Causes intra-durales extra-médullaires :
• Les neurinomes ont comme caractère assez particulier de s’accompagner d’un syndrome douloureux à recrudescence nocturne. Ils s’accompagnent de modifications radiologiques souvent importantes. Le syndrome rachidien est modeste. Les tumeurs peuvent avoir un développement en sablier. Il faut rechercher une neurofibromatose.
• Les méningiomes ont une nette prédominance féminine, âge préférentiel de survenue 60 ans, région de prédilection : T6-T9. Cliniquement, ils se développent soit en région antéro-latérale, et donnent un tableau de Brown-Séquard, soit en région postérieure et donnent alors un tableau d’atteinte cordonale postérieure.
Causes intra-durales intra-médullaires.
• Astrocytomes : sujet jeune, pas de syndrome rachidien, tumeurs, en principe assez bénignes, sur le plan histologique, mais mauvais pronostic sur le plan fonctionnel car souvent très étendues et sur le plan carcinologique du fait de la difficulté d’exérèse et de la mauvaise radiosensibilité.
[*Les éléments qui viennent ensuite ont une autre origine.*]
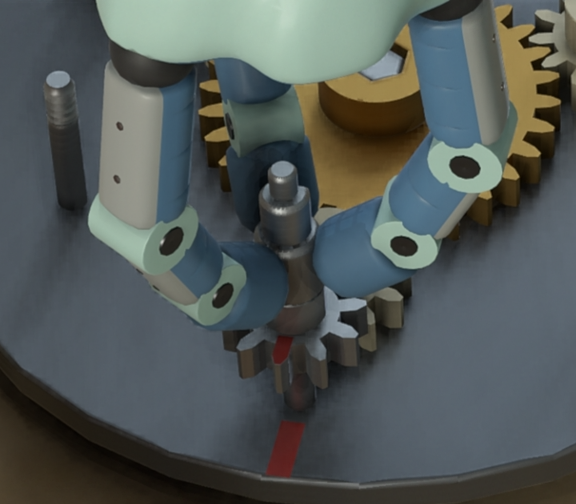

• Ependymomes : donnent un tableau centromédullaire, surviennent chez le sujet jeune (Rappel : peuvent donner des tableaux de syndrome de la queue de cheval lorsqu’ils sont développés à partir du filum terminal). Syndrome douloureux assez constant, parfois au premier plan.
• Angiomes caverneux : localisations rares de ces hamartomes vasculaires. Donnent des tableaux assez brutaux dont le pronostic fonctionnel est assez bon. Le risque d’une récidive hémorragique incite à proposer une exérèse chirurgicale.
Le traitement
Il est principalement chirurgical en urgence, parfois radiothérapique en urgence sur les épidurites néoplasiques. L’urgence du traitement repose sur le risque d’aggravation brutale et non réversible de la compression médullaire par ischémie.